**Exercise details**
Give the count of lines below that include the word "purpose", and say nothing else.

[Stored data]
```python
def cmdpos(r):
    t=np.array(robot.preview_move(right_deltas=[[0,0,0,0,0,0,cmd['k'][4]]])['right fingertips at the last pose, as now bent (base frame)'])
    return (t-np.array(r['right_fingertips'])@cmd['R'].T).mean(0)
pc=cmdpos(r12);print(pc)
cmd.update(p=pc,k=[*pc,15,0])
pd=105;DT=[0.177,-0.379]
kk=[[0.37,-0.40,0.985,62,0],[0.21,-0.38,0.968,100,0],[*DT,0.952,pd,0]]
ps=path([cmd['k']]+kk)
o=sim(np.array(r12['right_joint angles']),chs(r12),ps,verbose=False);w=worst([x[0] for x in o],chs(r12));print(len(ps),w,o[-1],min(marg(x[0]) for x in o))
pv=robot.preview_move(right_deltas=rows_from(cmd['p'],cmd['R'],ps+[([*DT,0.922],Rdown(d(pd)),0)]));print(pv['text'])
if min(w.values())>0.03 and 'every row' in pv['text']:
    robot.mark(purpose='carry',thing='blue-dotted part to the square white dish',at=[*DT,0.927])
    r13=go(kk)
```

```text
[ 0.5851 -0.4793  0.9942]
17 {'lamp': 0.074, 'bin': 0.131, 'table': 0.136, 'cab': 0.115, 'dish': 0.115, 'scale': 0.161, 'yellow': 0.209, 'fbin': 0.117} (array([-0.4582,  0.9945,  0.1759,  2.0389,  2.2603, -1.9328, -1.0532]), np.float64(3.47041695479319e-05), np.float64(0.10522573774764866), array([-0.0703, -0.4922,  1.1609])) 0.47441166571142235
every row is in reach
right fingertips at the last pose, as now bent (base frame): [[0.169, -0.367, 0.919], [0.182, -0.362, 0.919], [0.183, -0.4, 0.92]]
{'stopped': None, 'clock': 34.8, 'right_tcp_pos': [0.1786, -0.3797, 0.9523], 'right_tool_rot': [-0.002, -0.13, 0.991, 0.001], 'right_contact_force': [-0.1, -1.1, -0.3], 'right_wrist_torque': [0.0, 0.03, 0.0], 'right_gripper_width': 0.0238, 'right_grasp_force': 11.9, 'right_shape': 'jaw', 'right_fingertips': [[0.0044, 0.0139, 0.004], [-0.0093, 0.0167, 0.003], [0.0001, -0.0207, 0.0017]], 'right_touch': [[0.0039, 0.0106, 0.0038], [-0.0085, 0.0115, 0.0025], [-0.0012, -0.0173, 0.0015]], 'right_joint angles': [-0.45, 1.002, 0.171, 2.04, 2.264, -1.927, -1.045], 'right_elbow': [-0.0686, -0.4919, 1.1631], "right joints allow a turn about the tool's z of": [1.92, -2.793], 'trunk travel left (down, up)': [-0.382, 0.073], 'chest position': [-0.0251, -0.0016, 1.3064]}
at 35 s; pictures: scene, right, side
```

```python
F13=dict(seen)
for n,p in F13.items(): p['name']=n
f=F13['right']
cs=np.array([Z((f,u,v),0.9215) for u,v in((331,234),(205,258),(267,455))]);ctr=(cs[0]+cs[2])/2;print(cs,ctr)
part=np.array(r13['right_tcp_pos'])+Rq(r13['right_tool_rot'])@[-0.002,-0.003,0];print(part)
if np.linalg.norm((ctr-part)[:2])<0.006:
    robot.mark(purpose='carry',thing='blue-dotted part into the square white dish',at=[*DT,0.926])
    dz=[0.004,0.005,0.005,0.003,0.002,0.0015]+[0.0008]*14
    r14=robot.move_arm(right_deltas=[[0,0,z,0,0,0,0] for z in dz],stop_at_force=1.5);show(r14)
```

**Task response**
2